Sylvan Union board votes to return fourth-to-eighth graders in March
The Sylvan Union School District Board of Education received an update Tuesday night on efforts to bring fourth- through eighth-grade students back to campuses for in-person learning.
The plan is to have fourth- and fifth-graders return to classrooms for the third trimester, which starts March 1. Students would be split into two groups, with Cohort A in classrooms for full days Monday and Tuesday and Cohort B in class Thursdays and Fridays. Both groups will continue distance learning on Wednesdays.
Of the northeast Modesto district’s fourth- and fifth-grade families, 55% have chosen to return to in-person instruction and 45% will continue with 100% distance learning.
Tuesday night, Superintendent Eric Fredrickson first reminded trustees that since November, full-day, in-person learning has been offered five days a week to students in third grade and lower.

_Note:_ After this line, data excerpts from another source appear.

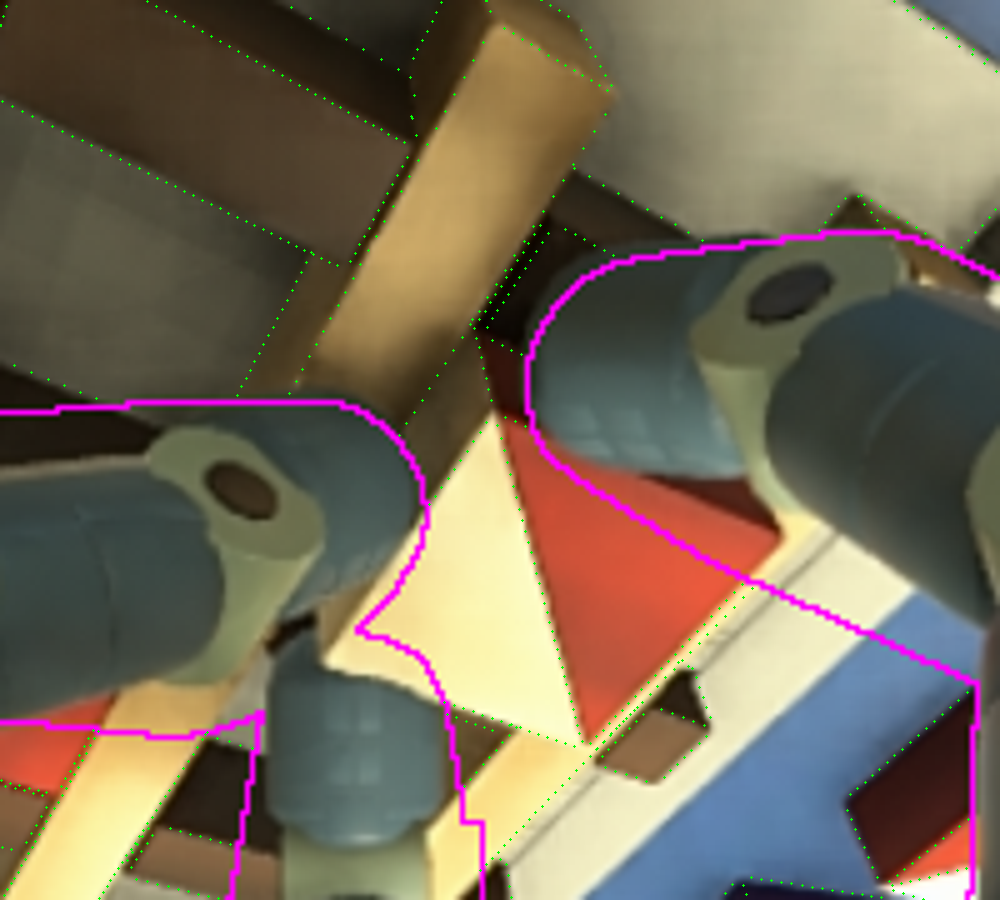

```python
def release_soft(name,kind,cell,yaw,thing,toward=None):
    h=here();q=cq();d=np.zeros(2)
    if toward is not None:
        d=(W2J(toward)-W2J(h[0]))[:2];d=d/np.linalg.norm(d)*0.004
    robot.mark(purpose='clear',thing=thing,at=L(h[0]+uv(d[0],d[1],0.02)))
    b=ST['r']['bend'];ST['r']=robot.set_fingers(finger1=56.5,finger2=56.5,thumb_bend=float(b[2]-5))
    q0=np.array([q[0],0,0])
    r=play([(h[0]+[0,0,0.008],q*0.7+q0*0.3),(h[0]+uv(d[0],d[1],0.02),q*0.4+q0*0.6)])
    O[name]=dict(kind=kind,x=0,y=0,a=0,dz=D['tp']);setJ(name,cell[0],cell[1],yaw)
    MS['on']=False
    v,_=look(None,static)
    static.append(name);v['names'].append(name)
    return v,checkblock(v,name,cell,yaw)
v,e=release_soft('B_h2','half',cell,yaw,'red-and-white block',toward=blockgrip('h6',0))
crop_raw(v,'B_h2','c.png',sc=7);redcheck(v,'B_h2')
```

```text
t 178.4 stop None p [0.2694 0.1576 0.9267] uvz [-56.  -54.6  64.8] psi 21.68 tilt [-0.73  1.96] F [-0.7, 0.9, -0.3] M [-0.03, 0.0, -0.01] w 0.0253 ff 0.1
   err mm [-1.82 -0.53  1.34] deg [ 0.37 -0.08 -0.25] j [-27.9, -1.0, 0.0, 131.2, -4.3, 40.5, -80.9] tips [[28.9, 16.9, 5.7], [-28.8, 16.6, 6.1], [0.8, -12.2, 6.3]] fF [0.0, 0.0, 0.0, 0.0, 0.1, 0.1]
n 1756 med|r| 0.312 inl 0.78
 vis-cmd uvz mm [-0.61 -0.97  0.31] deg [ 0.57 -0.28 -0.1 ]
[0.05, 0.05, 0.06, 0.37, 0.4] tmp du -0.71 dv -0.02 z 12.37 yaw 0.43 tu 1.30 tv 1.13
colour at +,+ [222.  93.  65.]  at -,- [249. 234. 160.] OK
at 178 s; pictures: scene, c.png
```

About two-thirds of the families with transitional-kindergarten through third-grade children have chosen in-person learning, with the rest opting for distance learning, he said.
Sylvan’s TK-3 classrooms opened under a COVID-19 pandemic waiver approved by county and state health officials. The plan in the fall was to phase in fourth through sixth grades as the ability to physically distance permitted. Sylvan has about 6,000 TK-6 students.
In December, due to a significant increase in COVID-19 cases in Stanislaus, the county health officer “for good reason” put on hold Sylvan’s return of fourth- and fifth-graders, Fredrickson said.
‘Still not eligible’ to bring back grade six
“At this point because things are declining, the public health officer allowed us to continue our reopening for four and five,” he told trustees. “Remember, grade six is at a middle school, and the guidance indicates that if you had not started reopening at a specific school site, you could not reopen at that site until it was under 25 per 100,000.”
Under the state’s current rules, elementary schools can reopen when the seven-day average of new infections in a county falls below 25 daily cases per 100,000 residents. All students in grades seven through 12 can return to in-person classes when the case rate falls to seven cases or fewer per 100,000.
“I believe we’re hitting below 25 (as of Tuesday, the state put Stanislaus at 21.4 cases per 100,000), ... but it has to be for five consecutive days,” Fredrickson said. “So again, we were not eligible and still are not currently eligible to bring sixth grade back.”
A district task force on reopening sixth through eighth grades is working to create a schedule that meets California Department of Public Health guidance, the superintendent said. It’s a greater challenge than a TK-5 schedule because the middle schools have more students and a more complex master schedule, which includes honors programs, electives and rotating students from classroom to classroom over seven periods, he said.
“It may require a different learning model platform, we’re still working through that, trying to figure that out,” Fredrickson said. “Again, it’s not dragging our heels, it’s not making excuses. It is a great deal of work that we want to do a good job with.”
But “excuse” is a word some frustrated parents are using. Joni Griepp, whose children attend Sanders Elementary and Savage Middle schools, submitted a comment read at the start of Tuesday’s meeting.
What exactly does ‘guidance’ mean?
“We’ve been told our county must meet the red tier requirements” to open grades 7-12, she said. “What if we never get to the red tier? What then?” She also expressed doubt that the state would cut off funding or shut down campuses.
She later added, referring to state and local health guidance on school reopening, “Isn’t a guideline a general rule, principle or piece of advice? By very definition, a guideline is not enforceable by law. The excuse that the guidelines are too strict for middle schools to open is unacceptable.”
Griepp is among the organizers of a Sylvan student sit-out protest planned for Friday. A digital flyer for the protest urges families of all district students to keep their learning devices off that day. “Please call your school and let them know you are sitting out in support of every 6th, 7th & 8th grade student,” it says.
A letter from a student to the board also made a case for getting students back in classrooms. The student, named Avery, first wrote of the academic difficulty of distance learning, then turned to social-emotional challenges.
“Almost all of my friends are from school, which meant I would see them every day. Now I have seen them not even once, and we aren’t even as close as we used to be. ... All of my socialization is gone due to this,” she said.
“I also lost the chance to make new friends this year because everyone has their camera off, which I can’t blame them for doing. I don’t even know what more than half of my classmates look like.”
During board discussion after Fredrickson’s presentation, trustee Cynthia Lindsey returned to the topic of state and county guidance. “My understanding is that guidance is a law, we have to follow that rule, and there’s not any wavering from it.”
She asked the superintendent if her understanding is correct, and he agreed. The state Department of Public Health sets the requirements and made clear in January that they supersede local public health, Fredrickson said.
“Prior to that, they were giving more discretion to local public health,” he said, “but in this new document, it was clearly stated that they are the last word” on requirements for public schools to operate.
The superintendent’s slide presentation to the board is an attachment in the board meeting agenda at bit.ly/2NFnUnf.